It was really only comprehending the reasons and dogma of the religion that nudged me away. Why women could not be priests, or why abortion or contraception were such sins, or why girls could not be altar boys. Mostly the silence about my adolescent changes and pain left me abandoned. My given god seemed not to care about what was most intimately affecting me. So I struck out to find my own way, and grow my own soul. As I could not believe the facts of any flavor of Christianity, I turned away from the institution. Still the heart of it burns inside. To love one another, be kind to one another, to act in private as I would in the gaze of the world, to serve and be honest and whole. The difference for me is that I do this all with no hope of a heaven. Done with a whole heart, instead of the coercion of eventual reward or punishment. I live as well as I can for it's own sake. I live for nothing but obliteration, or a return to the soul of the world.

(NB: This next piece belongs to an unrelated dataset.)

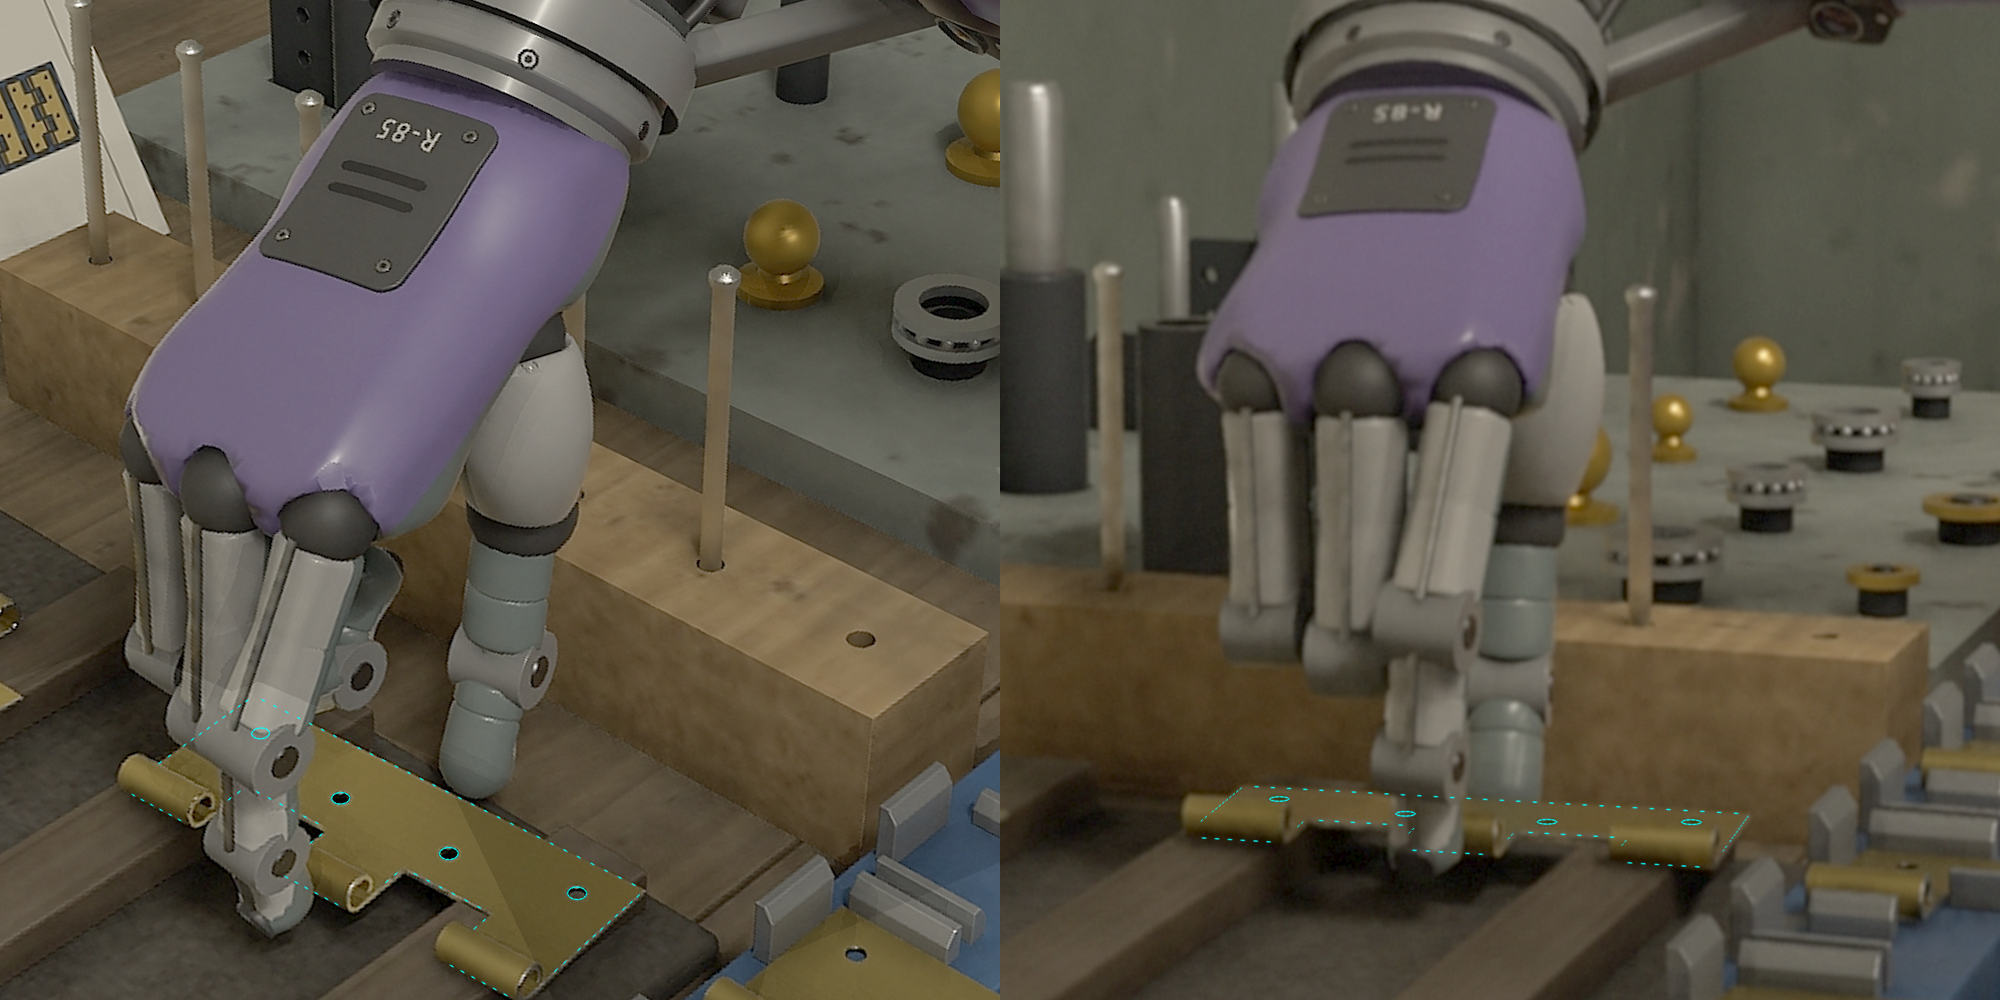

That said, I like ashes smeared on my forehead at the beginning of Lent, I have a glow-in-the-dark BVM in my kitchen, I fancy a guardian angel, and believe in prayer. Just don't know where the prayers go. All part of the mystery. I strive to live well, only because the only reward for a life well lived, is a well lived life.
I don't need a pope for that.
Wednesday, June 22, 2005
Comedy
I ran in to get to the bathroom from outside, dropping everything on my way in. As I was about to come out D says,
"Um... Z?"
"Yes?"
"Did you mean to put your scarf under the cat?"
I found a funny one. He makes me laugh, even when I'd rather be glum. Usually it's all kinds of blessings. I cry easily, for all kinds of stupid reasons. This used to bother him a great deal, until he followed my instructions to tell me a joke. Now I can just shove his arm and order him, "Make me laugh" and we both do. Breaks the tears readily.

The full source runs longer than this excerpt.